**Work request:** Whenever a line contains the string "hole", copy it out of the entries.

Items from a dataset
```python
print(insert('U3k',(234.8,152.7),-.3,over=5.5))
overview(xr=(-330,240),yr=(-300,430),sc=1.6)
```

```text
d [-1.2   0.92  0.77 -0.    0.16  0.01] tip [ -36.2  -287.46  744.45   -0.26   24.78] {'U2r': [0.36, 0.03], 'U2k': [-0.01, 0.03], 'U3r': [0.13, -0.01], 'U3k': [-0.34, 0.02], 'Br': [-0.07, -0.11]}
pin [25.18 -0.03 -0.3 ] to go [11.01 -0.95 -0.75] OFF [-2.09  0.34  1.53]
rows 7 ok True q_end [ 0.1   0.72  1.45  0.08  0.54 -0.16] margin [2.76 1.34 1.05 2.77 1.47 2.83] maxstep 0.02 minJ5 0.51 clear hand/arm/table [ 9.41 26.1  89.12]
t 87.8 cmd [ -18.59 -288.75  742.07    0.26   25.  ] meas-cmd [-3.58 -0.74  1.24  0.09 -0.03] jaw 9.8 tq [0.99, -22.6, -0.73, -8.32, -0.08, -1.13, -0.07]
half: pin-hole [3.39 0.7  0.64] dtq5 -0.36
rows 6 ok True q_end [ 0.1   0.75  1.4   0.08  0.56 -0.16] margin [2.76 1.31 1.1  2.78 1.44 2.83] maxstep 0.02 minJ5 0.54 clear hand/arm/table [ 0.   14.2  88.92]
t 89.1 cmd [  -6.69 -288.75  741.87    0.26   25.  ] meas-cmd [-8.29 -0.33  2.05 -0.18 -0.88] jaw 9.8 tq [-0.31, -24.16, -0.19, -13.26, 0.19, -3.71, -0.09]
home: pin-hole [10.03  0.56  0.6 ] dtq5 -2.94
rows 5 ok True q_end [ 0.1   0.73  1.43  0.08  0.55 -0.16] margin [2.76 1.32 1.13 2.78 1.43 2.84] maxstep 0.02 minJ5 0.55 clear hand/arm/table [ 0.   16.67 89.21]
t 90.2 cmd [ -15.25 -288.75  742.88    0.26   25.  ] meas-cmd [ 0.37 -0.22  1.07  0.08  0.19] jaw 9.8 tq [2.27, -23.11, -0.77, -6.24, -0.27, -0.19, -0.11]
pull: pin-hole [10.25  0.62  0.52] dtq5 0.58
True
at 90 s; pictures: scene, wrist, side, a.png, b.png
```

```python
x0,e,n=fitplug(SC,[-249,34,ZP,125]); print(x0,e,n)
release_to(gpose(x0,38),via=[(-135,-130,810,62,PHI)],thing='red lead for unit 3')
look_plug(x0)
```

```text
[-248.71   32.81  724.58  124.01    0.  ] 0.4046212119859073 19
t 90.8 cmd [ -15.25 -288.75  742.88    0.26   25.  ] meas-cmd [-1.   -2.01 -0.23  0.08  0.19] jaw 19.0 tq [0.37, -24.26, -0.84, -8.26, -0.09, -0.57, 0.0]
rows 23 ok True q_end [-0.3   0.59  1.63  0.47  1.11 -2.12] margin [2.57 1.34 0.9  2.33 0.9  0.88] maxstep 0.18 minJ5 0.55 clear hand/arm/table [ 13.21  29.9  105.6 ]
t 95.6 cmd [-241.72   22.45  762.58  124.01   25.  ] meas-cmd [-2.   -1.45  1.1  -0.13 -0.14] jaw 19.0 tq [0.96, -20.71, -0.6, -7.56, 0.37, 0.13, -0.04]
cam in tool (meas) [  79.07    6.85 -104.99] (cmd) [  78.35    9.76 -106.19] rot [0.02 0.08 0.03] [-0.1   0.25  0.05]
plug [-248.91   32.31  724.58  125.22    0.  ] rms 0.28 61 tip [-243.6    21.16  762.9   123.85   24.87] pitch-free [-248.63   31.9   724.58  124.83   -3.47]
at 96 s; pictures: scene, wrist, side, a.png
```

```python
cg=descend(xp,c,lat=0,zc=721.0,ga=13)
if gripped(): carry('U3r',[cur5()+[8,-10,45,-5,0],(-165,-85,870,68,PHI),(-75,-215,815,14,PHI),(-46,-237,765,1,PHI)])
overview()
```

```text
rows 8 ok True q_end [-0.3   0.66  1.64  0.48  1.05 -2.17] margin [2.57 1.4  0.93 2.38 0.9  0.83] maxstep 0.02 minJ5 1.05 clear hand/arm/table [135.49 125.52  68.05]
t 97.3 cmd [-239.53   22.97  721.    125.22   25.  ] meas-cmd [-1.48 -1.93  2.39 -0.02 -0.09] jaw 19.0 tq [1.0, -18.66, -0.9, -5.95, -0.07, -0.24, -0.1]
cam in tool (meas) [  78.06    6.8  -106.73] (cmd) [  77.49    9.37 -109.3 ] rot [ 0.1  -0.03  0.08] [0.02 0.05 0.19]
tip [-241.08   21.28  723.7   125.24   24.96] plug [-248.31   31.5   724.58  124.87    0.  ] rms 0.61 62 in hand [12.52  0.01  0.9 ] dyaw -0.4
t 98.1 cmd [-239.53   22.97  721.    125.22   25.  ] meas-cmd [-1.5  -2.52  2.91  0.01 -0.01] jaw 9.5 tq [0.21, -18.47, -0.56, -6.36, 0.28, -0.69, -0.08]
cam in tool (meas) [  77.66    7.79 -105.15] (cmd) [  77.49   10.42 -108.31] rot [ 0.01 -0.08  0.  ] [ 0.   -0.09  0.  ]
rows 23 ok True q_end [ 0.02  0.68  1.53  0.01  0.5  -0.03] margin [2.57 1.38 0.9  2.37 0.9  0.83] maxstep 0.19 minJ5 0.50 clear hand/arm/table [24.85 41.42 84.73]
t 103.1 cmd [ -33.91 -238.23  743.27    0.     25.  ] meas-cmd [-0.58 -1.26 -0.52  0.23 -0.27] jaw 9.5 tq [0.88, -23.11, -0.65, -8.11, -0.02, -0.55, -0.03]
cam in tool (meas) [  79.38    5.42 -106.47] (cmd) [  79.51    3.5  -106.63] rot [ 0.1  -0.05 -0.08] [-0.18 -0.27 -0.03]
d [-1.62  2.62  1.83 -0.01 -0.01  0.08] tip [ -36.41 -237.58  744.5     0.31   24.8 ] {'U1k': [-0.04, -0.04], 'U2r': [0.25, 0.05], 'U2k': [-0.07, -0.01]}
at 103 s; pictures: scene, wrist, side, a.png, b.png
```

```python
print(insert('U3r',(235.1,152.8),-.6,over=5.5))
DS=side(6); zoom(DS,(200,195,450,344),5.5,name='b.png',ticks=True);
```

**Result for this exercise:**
half: pin-hole [3.39 0.7  0.64] dtq5 -0.36
home: pin-hole [10.03  0.56  0.6 ] dtq5 -2.94
pull: pin-hole [10.25  0.62  0.52] dtq5 0.58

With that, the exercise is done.